The main reason is that this paper focuses on an efficient implementation of an OoO processor on FPGAs.
(To be honest, another reason was the page limit for the conference paper, and there wasn't enough time to perform thorough evaluation including evaluation compared with InO cores until the deadline ...).
Anyway, I also would like to evaluate RSD compared with other cores using more complex and real world benchmarks.
Looks like you get O(2.04 DMIPS/MHz) @ O(90 MHz) with using O(15k LUTs) and O(8k FF)?
Yes.
I'm currently assuming you are using an Artix-7 board?
We used ZedBoard with XC7Z020, whose FPGA part seems to correspond to Artix-7 with 53K LUTs. I'm not an FPGA expert, but one of our team members is an FPGA expert and he may provide additional information about the board.

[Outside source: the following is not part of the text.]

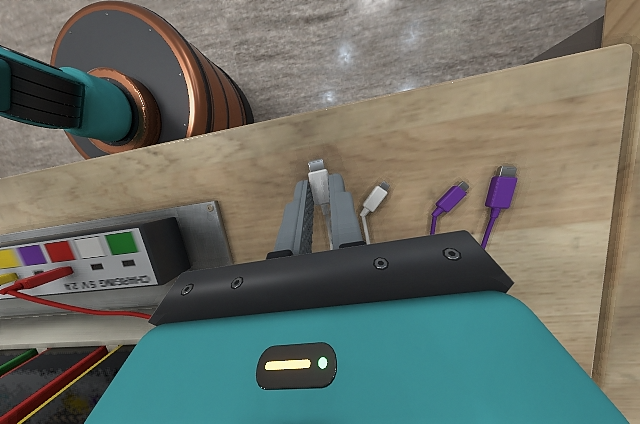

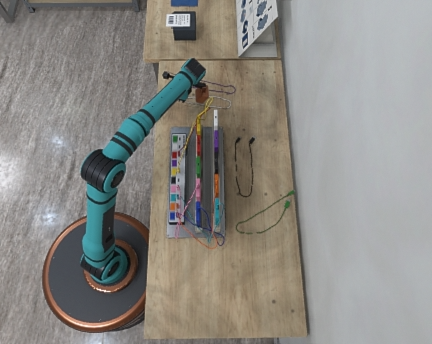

RSD currently supports only Zynq-based platforms because it depends on an ARM processor on Zynq to load a program binary for RSD into an external memory. I believe that both Zynq-7000 and Artix-7 are based on the Xilinx 7-series FPGA architecture and the resource comparison is fair even though one uses Zynq-7000 and the other uses Artix-7.
I believe that both Zynq-7000 and Artix-7 are based on the Xilinx 7-series FPGA
@msmssm I was quite suprised but it seems that Zynq-7000 can be quite faster than Artix-7 at the same speed grade.

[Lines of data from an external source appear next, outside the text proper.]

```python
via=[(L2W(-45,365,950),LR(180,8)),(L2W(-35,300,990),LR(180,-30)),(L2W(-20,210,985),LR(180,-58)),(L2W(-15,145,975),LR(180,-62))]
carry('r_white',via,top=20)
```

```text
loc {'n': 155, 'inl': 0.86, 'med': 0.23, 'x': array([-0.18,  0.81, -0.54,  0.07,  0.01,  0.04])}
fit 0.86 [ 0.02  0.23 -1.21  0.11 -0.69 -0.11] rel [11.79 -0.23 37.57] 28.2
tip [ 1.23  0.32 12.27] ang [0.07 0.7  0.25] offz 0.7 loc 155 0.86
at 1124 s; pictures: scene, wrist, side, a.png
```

Looking at their datasheet : https://www.xilinx.com/support/documentation/data_sheets/ds181_Artix_7_Data_Sheet.pdf https://www.xilinx.com/support/documentation/data_sheets/ds191-XC7Z030-XC7Z045-data-sheet.pdf
For instance the CLB Distributed RAM Switching Characteristics TSHCKO For that timing, the slower Zynq (speed grade -1) is faster than the fastest Artix 7 (speed grade -3) The same seems true for LUT
For bram it seems it is a bit less diverging zynq -2 ~~ Artix -3
Would need to test on a whole design to see what the average is ^^
I just found out that inside the same zynq family, there is 2 class of devices with radicaly different timings :
https://docs.xilinx.com/v/u/en-US/ds187-XC7Z010-XC7Z020-Data-Sheet vs https://docs.xilinx.com/v/u/en-US/ds191-XC7Z030-XC7Z045-data-sheet
And so the XC7Z020 devices used in the paper seems totaly equivalent to Artix 7 ones :) my bad !

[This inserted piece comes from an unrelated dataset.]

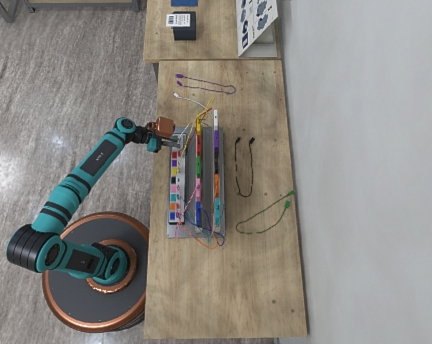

msmssm is unable to respond to this issue for the reasons stated in the email. Thank you again for your information!
@shioyadan Thanks :)
Would you mind adding some benchmark / resource usage information for the core?
The VexRISCV README has the following;
My general guidance around the performance of soft-cores is listed in the following table;![Screenshot from 2020-01-14 14-50-02](https://user-images.githubusercontent.com/21212/72315096-38646f80-36dd-11ea-9625-91d6bed2dc61.png)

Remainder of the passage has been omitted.